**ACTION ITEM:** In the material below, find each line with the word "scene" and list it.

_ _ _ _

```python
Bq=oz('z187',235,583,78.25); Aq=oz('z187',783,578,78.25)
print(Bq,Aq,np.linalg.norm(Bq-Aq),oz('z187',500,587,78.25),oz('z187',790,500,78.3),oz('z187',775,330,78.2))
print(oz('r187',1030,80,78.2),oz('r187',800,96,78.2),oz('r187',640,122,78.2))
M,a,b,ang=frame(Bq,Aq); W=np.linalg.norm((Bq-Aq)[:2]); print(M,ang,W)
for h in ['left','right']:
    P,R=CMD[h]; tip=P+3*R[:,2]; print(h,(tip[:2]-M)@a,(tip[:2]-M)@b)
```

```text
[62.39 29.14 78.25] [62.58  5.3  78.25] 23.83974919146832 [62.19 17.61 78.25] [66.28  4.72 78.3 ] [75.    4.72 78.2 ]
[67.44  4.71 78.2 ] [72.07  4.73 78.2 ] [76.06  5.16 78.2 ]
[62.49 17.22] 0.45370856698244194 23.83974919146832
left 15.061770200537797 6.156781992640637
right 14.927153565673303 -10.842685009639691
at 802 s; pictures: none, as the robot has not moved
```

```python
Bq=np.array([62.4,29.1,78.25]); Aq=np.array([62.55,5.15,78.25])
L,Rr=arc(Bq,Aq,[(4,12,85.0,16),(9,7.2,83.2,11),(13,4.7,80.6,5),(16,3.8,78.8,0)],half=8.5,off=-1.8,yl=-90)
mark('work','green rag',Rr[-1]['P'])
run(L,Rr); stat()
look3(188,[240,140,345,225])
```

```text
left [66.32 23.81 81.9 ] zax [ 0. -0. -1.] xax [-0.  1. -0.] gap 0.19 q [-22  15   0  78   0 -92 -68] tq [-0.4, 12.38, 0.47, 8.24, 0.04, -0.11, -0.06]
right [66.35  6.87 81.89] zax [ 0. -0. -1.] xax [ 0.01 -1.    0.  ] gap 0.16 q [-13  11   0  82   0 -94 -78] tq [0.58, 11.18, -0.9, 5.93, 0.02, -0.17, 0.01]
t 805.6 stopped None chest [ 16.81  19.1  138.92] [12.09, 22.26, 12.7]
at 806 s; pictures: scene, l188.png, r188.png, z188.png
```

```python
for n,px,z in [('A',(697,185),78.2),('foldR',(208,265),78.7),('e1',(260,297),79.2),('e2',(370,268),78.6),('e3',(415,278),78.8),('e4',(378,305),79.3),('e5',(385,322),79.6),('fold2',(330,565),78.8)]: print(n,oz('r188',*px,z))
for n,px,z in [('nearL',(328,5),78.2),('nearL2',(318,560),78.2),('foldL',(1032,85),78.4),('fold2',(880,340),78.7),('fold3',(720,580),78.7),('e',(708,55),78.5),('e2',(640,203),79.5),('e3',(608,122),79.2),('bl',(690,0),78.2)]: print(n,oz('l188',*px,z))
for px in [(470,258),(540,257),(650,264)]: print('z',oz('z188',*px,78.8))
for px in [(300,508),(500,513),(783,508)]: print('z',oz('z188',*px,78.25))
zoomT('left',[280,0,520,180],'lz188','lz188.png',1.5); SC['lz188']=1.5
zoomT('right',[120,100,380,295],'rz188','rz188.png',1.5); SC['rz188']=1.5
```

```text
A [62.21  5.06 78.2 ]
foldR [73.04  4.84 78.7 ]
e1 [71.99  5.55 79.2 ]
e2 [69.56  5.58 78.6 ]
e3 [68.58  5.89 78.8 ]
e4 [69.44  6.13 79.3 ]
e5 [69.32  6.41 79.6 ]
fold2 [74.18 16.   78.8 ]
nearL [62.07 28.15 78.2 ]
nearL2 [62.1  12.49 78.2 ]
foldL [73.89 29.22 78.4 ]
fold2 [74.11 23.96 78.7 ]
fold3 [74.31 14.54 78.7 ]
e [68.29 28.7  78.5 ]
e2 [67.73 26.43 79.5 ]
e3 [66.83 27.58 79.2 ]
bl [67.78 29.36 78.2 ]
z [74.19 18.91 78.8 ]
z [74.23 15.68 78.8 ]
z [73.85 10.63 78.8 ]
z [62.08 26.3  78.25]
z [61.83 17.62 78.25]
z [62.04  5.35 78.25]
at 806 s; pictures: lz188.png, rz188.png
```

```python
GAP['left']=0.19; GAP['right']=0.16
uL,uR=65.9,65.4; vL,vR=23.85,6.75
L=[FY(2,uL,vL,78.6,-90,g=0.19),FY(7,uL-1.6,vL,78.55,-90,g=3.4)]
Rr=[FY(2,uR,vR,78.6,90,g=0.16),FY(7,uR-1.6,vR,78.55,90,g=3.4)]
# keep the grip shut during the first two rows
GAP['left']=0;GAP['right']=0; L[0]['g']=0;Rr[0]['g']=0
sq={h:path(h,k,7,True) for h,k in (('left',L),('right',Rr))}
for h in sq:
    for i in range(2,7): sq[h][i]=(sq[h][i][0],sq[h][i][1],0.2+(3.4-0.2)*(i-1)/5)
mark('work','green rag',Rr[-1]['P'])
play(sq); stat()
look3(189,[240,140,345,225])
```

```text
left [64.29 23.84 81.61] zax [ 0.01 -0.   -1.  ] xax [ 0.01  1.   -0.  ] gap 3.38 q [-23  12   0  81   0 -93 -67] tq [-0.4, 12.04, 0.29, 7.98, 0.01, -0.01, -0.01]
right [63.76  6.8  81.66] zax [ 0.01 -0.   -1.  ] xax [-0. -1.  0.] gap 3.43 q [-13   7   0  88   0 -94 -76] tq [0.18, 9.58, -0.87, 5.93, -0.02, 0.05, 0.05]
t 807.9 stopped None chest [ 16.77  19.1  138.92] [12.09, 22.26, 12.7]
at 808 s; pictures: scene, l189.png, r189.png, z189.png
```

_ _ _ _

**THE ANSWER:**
at 806 s; pictures: scene, l188.png, r188.png, z188.png
at 808 s; pictures: scene, l189.png, r189.png, z189.png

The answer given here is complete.